They say that “high tension” strings pull harder on the neck of a guitar than “normal” or “light” tension. You have tested tension with your fingers and indeed some strings seem to have more tension than others, but how much, exactly? How can I tell whether the tension of one of my strings is too high or too low? I’ve run into this sort of discussion in several forums (like this one, or this other one, or still this one) and nobody seems to have the answer, yet you know that “your fingers tell you.” In this article, I translate that qualitative method into one that will give you a pretty accurate number, and explain the math behind it.

The basis of the method is exactly how you test tension with your fingers: you grab the string by the middle and pull it sideways. If it pulls a lot, the tension is “low,” but if it doesn’t budge, the tension is “high.” Very good, now let’s throw some simple instruments to get a number. Here’s what you need:

- A ruler that is thin enough to slide under the strings at midpoint (12th fret).
- A classroom-style dynamometer or spring scale—essentially, a calibrated spring—like that in the picture at right. Here’s a link on Amazon.

And here is what you do to measure the tension of, say, a string in your guitar:

- Slide the ruler under the string, next to the 12th fret (scale midpoint, if fretless), so the ruler is perpendicular to the string and the string is at the zero. Now hook the scale to the string at the midpoint (12th fret), and pull sideways a little so you get a decent reading on the scale. Record both the scale reading and the string displacement as measured on the ruler. On the left is a picture showing how I did it with one of my recent projects (fluorocarbon string on a cigar box guitar).
- If the scale length is L, the displacement is d, and the spring scale reading is F, then the string tension is T = (F L ) / (4 d)

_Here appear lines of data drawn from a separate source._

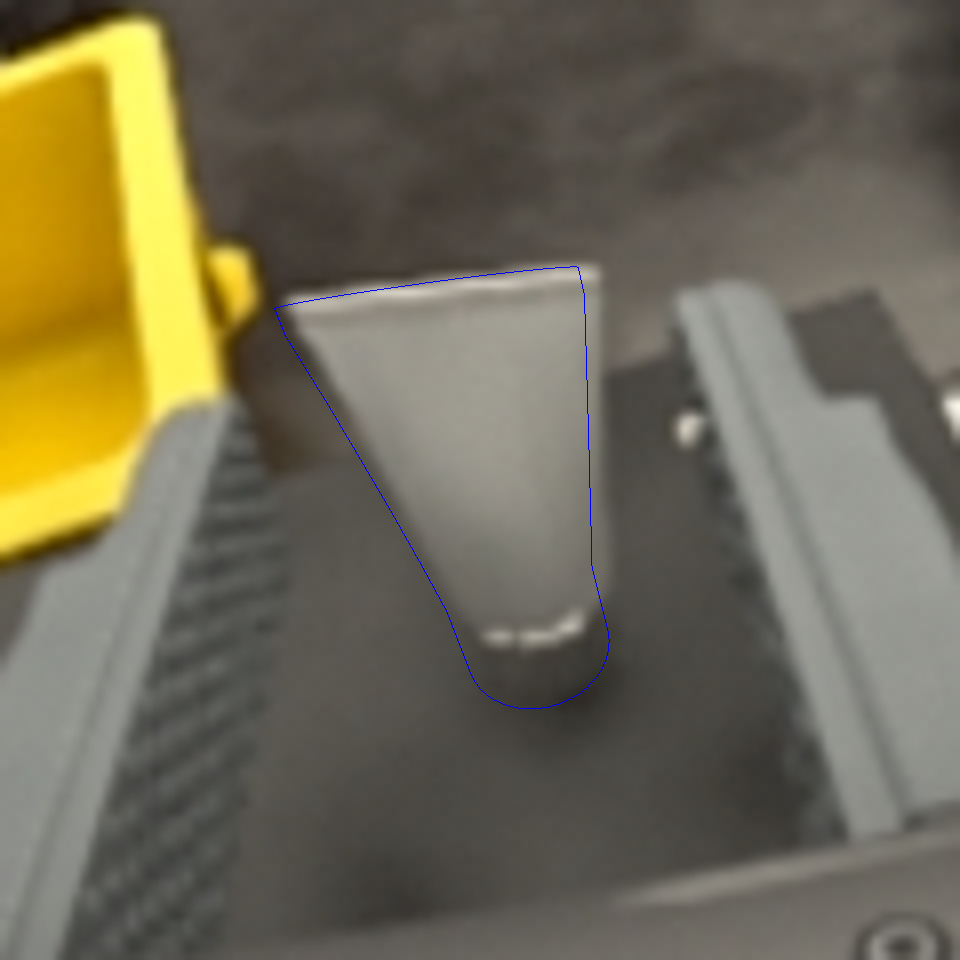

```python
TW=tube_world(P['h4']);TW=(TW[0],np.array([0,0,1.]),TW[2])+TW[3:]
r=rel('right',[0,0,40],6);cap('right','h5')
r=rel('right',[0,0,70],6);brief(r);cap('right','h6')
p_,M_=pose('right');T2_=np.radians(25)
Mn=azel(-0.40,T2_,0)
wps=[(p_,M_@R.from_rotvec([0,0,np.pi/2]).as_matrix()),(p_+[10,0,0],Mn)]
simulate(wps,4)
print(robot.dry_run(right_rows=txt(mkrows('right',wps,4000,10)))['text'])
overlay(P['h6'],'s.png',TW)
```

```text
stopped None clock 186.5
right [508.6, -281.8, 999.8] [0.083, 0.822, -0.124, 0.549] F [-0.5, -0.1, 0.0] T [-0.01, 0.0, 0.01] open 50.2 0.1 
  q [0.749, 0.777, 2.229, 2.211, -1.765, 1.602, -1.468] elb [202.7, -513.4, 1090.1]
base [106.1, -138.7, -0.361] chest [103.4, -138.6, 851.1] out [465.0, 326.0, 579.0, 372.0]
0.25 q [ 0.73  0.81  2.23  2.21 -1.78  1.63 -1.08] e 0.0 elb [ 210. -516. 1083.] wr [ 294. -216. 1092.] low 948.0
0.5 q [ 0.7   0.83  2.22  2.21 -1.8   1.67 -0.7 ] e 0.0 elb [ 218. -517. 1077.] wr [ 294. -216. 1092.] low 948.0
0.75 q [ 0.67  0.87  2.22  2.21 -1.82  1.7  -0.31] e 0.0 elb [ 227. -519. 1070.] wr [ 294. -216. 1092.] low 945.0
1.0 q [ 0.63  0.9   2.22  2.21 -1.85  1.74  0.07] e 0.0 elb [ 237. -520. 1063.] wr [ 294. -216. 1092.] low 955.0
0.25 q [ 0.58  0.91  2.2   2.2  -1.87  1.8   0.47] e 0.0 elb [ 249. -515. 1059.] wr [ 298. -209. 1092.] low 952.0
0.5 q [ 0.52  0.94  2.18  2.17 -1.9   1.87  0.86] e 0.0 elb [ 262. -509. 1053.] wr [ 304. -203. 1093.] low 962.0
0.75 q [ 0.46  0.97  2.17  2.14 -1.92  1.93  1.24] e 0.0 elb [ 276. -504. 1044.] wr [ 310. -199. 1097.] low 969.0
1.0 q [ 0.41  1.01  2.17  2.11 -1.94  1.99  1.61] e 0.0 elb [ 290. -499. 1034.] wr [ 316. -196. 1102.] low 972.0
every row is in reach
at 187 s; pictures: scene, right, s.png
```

For instance, on my guitar I have a scale length of 21 inches = 525 mm. When pulling sideways to get a displacement of 10 mm, the spring scale read 3.3 Newtons. Therefore string tension is T = (3.3 N x 525 mm) / (4 x 10 mm) = 43.31 Newtons = 9.73 lb. This is a little loose because these strings are supposed to be tightened to a little over 10 lb.

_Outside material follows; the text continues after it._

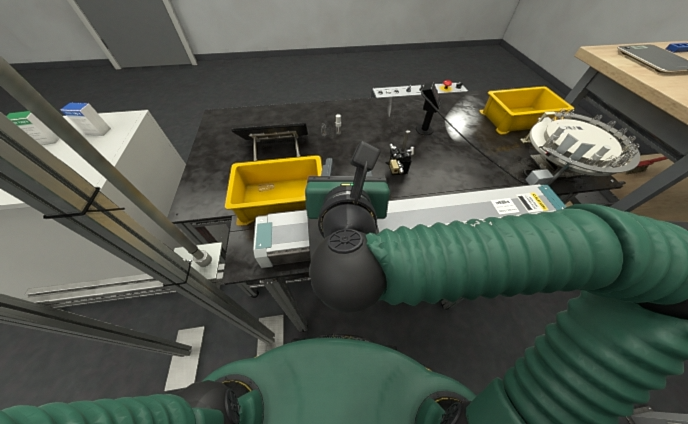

This is the proof of the formula. The picture above shows a cross-section of the scale hook, pulling the blue string with force F. Since the string is itself pulling from both sides with tension T, but at a shallow angle alpha (same on both sides since the hook is at midpoint), balance of forces says: F = 2 T sin (alpha).

The angle alpha is obtained from the geometry, shown in this other picture. You can see that tan(alpha) = d / (L/2). But since the angle is small, tan(alpha) is approximately equal to sin(alpha). Therefore sin(alpha) = 2d/L, and then T = F / (2sin(alpha)) = F / (2 x 2d/L) = FL/4d

I hope you find this little trick useful.

I believe this measures the tension of the bent string. The more sensitive the scale the less you have to bend and the more accurate the un-bent tension would be. Maybe take a few measurements at different displacements. Probably is a formula that includes higher order terms that would give the exact undisplayed tension. Probably close enough anyway 🙂

Fantastic post, Paco Ruiz! Thank you.

Great stuff. I was thinking this should be possible and found your post. I have two nerdy edits that don’t really add much. 1) The exact trigonometric solution is T= F/ sin (arctan(2*d/L)). I ran your numbers and got the same answer to three digits. So your approximations are fine. 2) I believe Paul above is correct that this gives the answer for the deflected string. If the deflection is small, it should be close. A more exact approach (in calculus speak) would be to say that T equals the limit of the above equation as d goes to zero. I tried using deflection of 1″, then 1/2″, then 1/4″. The values were decreasing a little. I would say that using a small deflection (~1/4″ or 6mm) and a delicate scale should give a pretty close result. Thanks for posting.

You are right, strictly speaking one should use the exact trigonometric functions, which would remain valid even if the displacement is not so small. But there is another reason why the displacement

hasto be small, and this is that the tension will increase as the string is deflected. This effect, which allows a player to “bend” a note, will be particularly strong with metal strings.